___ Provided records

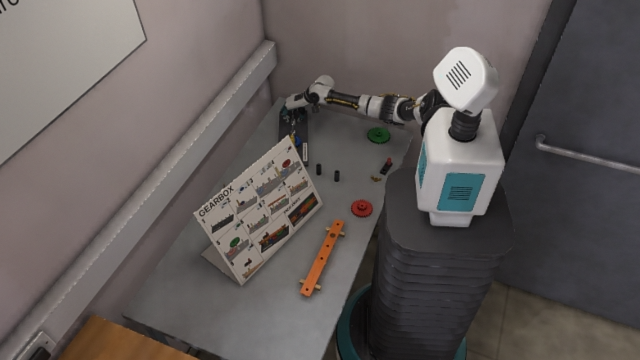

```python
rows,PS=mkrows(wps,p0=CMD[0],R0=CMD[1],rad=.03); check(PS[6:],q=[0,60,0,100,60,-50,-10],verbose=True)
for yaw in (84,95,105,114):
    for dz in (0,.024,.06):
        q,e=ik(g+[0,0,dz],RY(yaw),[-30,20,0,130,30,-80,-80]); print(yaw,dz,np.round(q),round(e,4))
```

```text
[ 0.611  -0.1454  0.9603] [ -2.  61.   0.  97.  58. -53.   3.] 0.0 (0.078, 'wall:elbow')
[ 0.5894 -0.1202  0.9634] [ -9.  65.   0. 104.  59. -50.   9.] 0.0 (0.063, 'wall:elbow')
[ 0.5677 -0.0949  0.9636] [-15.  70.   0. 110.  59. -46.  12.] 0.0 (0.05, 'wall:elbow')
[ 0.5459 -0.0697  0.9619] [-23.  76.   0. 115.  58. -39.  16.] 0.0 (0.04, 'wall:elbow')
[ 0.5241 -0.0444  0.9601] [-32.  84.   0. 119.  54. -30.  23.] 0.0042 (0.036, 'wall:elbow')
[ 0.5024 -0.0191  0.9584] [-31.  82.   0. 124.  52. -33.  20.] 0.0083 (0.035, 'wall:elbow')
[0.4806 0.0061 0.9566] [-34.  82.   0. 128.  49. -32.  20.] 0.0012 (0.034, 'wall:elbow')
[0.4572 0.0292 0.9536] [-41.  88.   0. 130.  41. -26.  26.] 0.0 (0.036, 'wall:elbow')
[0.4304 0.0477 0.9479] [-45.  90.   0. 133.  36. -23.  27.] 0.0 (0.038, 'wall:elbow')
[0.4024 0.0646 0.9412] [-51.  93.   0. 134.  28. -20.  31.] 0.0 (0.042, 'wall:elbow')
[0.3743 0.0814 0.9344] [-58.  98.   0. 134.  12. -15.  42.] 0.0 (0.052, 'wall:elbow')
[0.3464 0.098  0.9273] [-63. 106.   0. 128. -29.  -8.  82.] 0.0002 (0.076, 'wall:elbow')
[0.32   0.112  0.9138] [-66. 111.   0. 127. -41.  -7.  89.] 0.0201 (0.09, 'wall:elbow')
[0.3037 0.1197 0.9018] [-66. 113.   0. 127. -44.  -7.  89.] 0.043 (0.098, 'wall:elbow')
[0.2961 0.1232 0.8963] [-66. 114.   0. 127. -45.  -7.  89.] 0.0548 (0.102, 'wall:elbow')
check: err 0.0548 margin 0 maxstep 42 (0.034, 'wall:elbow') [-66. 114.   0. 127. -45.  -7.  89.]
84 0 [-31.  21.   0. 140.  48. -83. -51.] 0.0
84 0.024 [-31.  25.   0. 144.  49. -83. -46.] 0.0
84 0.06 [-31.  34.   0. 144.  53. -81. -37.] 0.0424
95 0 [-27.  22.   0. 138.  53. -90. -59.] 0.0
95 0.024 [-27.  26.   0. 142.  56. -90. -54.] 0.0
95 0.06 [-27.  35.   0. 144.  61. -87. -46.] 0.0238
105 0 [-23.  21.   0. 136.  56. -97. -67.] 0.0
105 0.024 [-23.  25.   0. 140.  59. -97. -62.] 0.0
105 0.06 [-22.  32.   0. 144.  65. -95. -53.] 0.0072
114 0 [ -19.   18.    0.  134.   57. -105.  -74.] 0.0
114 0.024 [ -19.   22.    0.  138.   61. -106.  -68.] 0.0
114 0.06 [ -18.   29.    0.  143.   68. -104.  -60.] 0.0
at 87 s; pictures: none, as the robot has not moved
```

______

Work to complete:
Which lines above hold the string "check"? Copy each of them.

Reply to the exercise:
rows,PS=mkrows(wps,p0=CMD[0],R0=CMD[1],rad=.03); check(PS[6:],q=[0,60,0,100,60,-50,-10],verbose=True)
check: err 0.0548 margin 0 maxstep 42 (0.034, 'wall:elbow') [-66. 114.   0. 127. -45.  -7.  89.]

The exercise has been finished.